As someone who attends an evangelical church but finds myself with traditionally un-evangelical political views, this article is a breath of fresh air:

Before the last presidential election, [Rev. Gregory Boyd of Woodland Hills Church in St. Paul, MN] preached six sermons called “The Cross and the Sword” in which he said the church should steer clear of politics, give up moralizing on sexual issues, stop claiming the United States as a “Christian nation” and stop glorifying American military campaigns.

“When the church wins the culture wars, it inevitably loses,” Mr. Boyd preached. “When it conquers the world, it becomes the world. When you put your trust in the sword, you lose the cross.”

That about sums it up for me.


Friday, July 28, 2006
Heartless

Just when I was tempted to think that the Republicans in Congress might actually HAVE hearts beating in their chests, they cynically tied the elimination of the estate tax to the minimum wage increase:

The House approved an increase in the federal minimum wage on Saturday, but its future was clouded because Republicans tied the pay change to an estate tax cut that had been blocked in the Senate.

This is what the Republican party which helped the poorest of the poor during the civil war by emancipating the slaves has come to.
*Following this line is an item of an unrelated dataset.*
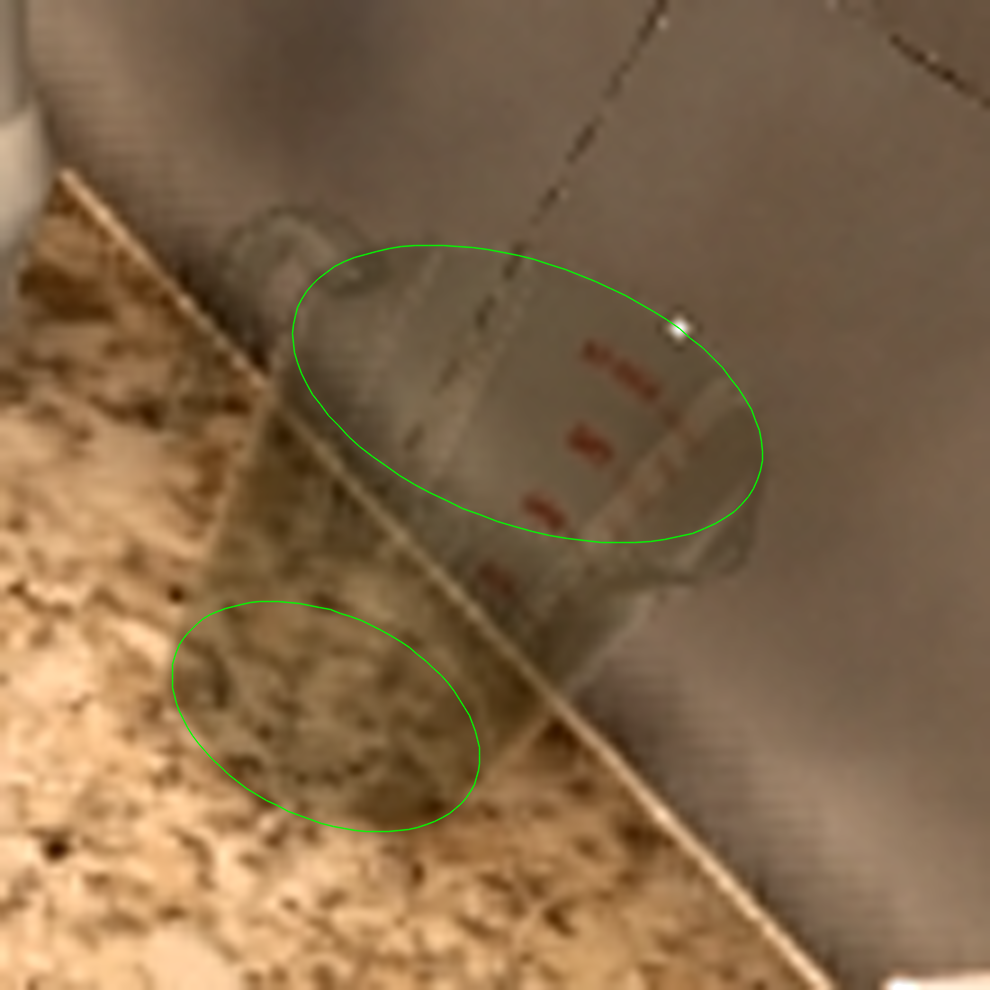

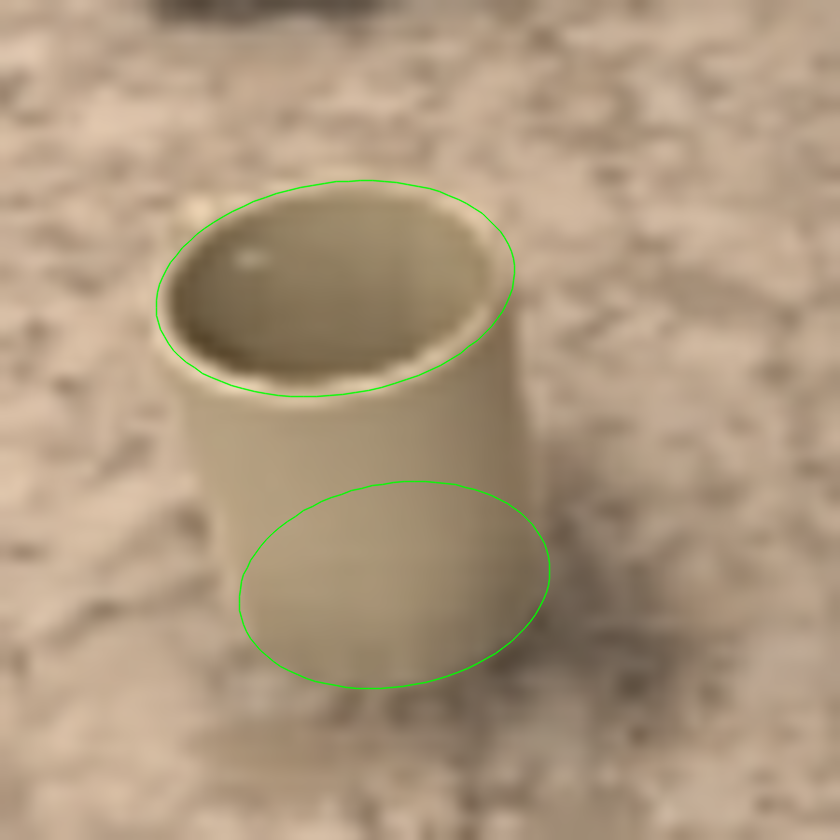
The party of Teddy Roosevelt, who ushered in Progressive-era protections for working folks, has become the party of multi-generational aristocracy which only grudgingly accepts the idea that the poorest in our society should not simply grow poorer over time.

In the Republicans’ vision of America, we exchange AIDS treatments for Africa’s poor children for trust funds for America’s richest children. We discontinue critical research into cures for killer diseases while we increasingly concentrate wealth into the hands of a few families. We slash the social safety net for the working poor so that we may dramatically cut taxes on the precious few.

“Moral values?” There are few things less moral than this.


Wednesday, July 26, 2006
Sickness

Juan Cole puts his finger on the unease most of the world has toward Israel’s war against Lebanon:

What was done to Lebanon as a whole is among the most horrible war crimes of the young 21st century. And that it was done tells me that there is something sick in the heart of the Israeli military and political elite, a sickness of the soul that had better be faced and remedied before our entire world catches the contagion.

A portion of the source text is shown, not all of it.